IFOW Newsletter December 2021 | The View from IFOW

Dear Friends of IFOW

This month we’ve supported the All Party Parliamentary Group on the Future of Work’s final report for the inquiry into the New Frontier: AI At Work. Today, we’re launching our own policy paper and toolkit to follow this up: Building a Systematic Framework of Accountability for Algorithmic Decision Making. The paper builds on the Cabinet Office’s excellent new transparency standard for the public sector and international UNESCO Global Agreement on AI, steered by the UK’s Turing Institute’s Ethics team. Be the first to read it here.

It’s designed to support the second phase of the AI Strategy, helping to shape responsible innovation and meaningful accountability through insights from our research on use of AI and algorithmic systems at work. As the deadline for the UK’s AI Regulatory Framework fast approaches, we think that a sharp focus on work shines a light on the toughest challenges and best models for AI regulation. Read more below…

Meanwhile, on the global stage, the White House’s Office of Science and Technology Policy launched a fact-finding mission aimed at a new AI Bill of Rights. NY City Council passed a bill that ensures people are told when an automated system is making a hiring decision about them, or evaluating their performance at work. Spain is supporting the transition to hybrid work that includes a ban contacting workers outside core hours. And the Canadian Government are reviewing their Directive on Automated Decision-Making which has been up and running since April. Read more here.

Anna and the IFOW team

Anna Thomas
Director
Institute for the Future of Work



Deep Dive


The UK Government recognises the need to build on new algorithmic transparency standards in the public sector, and is considering the merits of a unified impact assessment as a form of assurance for AI.  A framework of accountability centred around the performance of Algorithmic Impact Assessments across value chains and innovation cycles could set global standards for the development of responsible technology in the work place and beyond.

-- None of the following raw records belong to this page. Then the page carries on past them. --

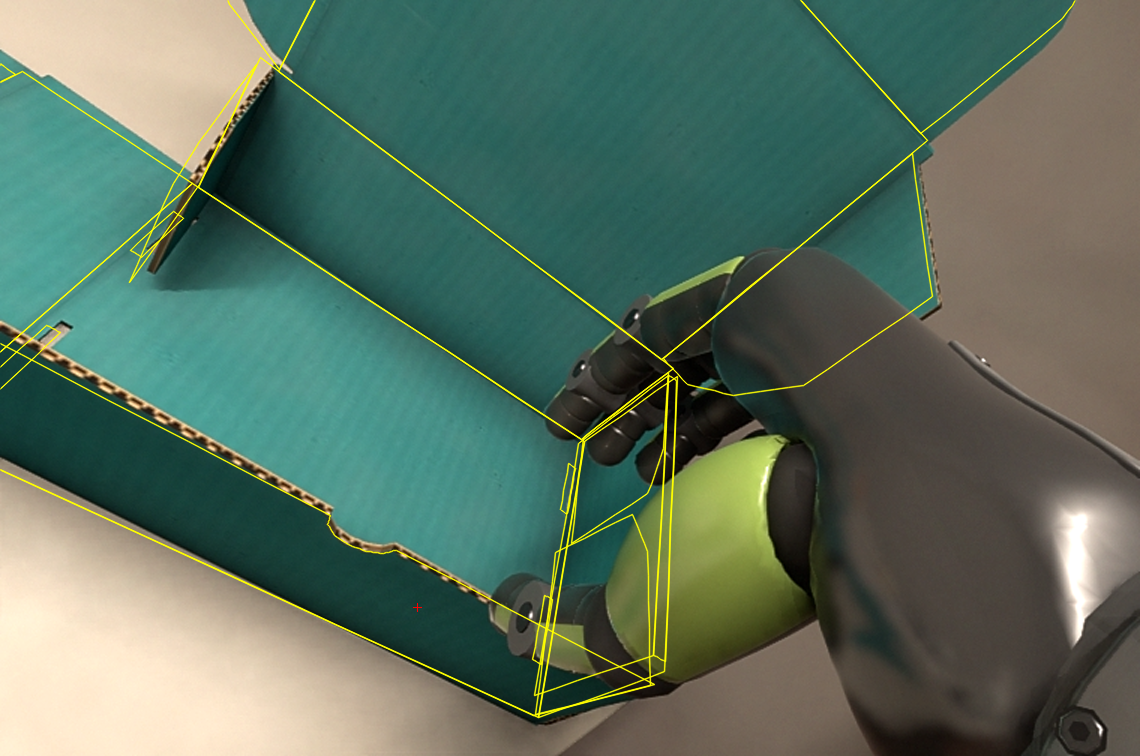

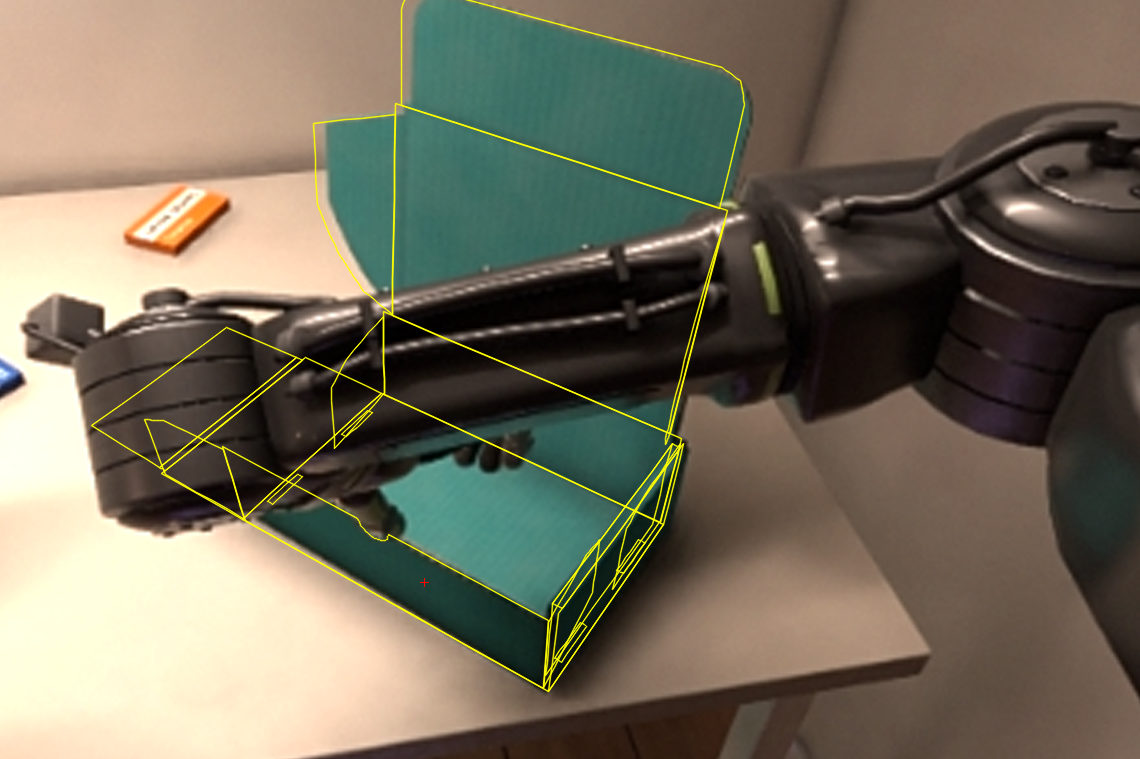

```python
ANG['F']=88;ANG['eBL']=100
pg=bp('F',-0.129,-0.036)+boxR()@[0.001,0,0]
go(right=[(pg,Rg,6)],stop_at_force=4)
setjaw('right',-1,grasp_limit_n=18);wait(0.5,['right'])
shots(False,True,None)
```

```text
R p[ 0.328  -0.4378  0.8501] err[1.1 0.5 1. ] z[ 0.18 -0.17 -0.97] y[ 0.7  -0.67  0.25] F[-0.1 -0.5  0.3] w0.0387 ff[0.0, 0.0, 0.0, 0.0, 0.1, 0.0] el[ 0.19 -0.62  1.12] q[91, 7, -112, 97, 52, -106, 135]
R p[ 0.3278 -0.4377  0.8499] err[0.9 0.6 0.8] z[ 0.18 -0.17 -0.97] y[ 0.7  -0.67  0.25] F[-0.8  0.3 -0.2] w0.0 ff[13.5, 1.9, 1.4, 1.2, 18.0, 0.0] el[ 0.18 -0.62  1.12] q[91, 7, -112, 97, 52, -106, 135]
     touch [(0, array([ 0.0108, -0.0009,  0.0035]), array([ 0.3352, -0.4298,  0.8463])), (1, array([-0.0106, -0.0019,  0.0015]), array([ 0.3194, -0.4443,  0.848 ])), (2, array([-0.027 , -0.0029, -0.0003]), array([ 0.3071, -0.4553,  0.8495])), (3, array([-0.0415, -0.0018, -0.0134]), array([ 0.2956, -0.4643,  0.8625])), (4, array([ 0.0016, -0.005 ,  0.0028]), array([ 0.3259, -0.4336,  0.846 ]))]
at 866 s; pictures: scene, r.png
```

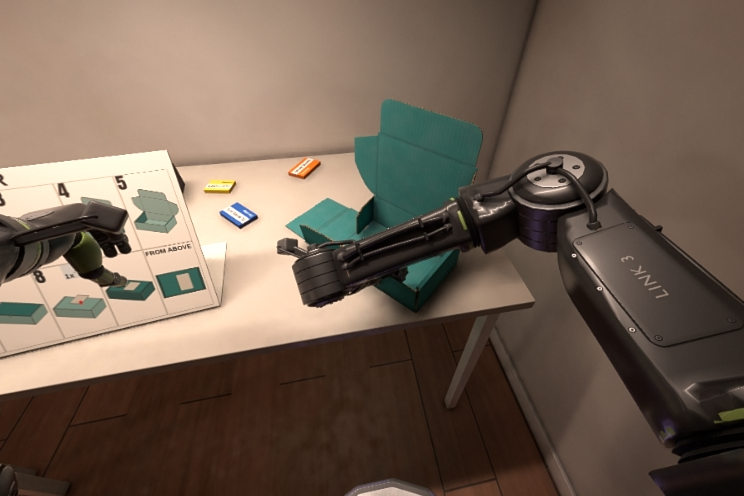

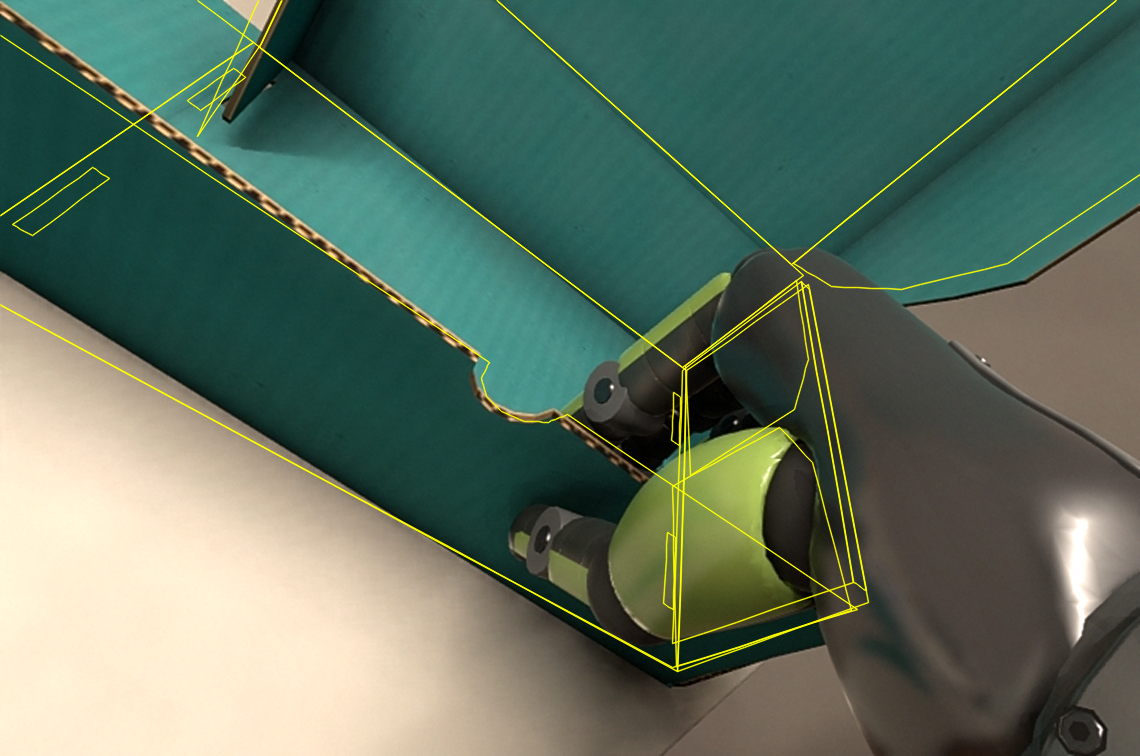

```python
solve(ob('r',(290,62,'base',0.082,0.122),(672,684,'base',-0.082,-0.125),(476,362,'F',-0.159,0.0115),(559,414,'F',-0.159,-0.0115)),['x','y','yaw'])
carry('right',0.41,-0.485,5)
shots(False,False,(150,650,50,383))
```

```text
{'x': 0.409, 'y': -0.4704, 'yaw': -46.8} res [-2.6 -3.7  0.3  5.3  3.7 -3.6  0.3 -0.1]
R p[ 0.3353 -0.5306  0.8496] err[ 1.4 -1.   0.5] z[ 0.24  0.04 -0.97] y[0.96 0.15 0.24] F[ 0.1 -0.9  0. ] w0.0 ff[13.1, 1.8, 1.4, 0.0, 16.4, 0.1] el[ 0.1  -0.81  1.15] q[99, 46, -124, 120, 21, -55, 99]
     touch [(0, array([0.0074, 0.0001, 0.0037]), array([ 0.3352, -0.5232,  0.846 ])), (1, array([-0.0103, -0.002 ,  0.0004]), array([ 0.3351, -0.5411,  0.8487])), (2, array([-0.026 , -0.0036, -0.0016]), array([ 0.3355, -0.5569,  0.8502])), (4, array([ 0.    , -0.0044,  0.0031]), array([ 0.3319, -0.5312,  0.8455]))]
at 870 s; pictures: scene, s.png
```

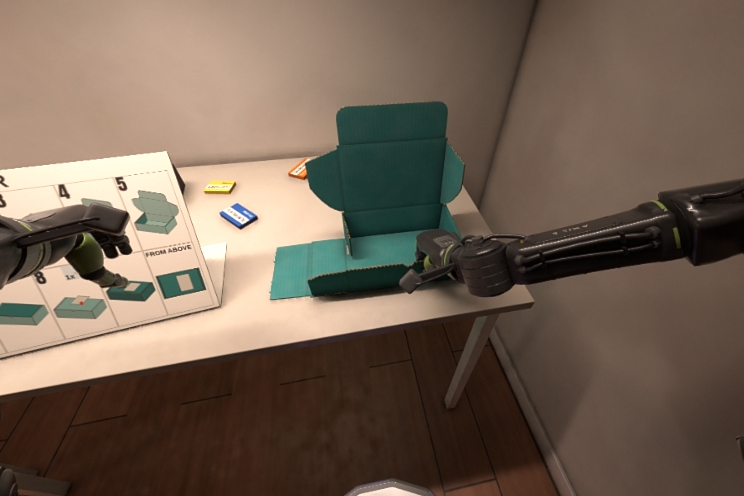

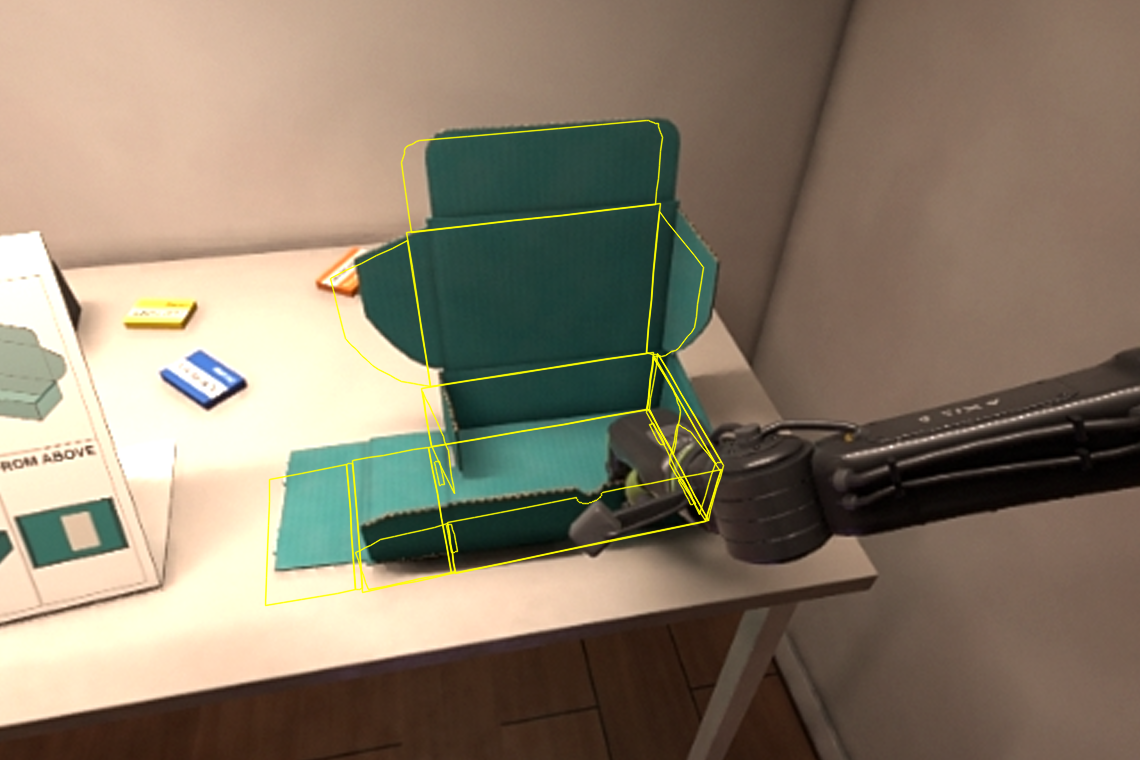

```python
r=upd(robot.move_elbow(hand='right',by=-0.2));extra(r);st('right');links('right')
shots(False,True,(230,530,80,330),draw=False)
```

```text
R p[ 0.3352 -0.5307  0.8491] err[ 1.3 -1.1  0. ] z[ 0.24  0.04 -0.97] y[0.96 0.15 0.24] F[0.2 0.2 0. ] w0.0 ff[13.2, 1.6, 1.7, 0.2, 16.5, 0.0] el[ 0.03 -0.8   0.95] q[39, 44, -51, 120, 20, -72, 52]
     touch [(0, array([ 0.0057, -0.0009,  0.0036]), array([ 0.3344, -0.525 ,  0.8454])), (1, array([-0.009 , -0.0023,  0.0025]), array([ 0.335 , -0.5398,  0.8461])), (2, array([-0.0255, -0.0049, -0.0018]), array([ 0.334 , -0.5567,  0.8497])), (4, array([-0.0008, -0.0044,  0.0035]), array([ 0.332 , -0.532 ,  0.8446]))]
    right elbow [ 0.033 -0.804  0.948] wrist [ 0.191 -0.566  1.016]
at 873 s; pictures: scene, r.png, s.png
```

Drawing on the UK’s strength in law and governance, as well as innovation, our insights from research on automated decision-making in the work context, suggest that four essential ‘planks’ for the impact assessment should be set out in primary legislation. But regulation will also need to allow for context-specific responses as sectoral guidance is developed and regulatory sandboxes test elements of the assessment.

The four planks of an effective AIA are

Identifying individuals and communities who may be impacted. Key sources for performance of this stage are the Turing Institute’s ‘Stakeholder Impact Assessment’ and Human Rights Impact Assessments. This step should form the basis for multi-stakeholder engagement throughout the process.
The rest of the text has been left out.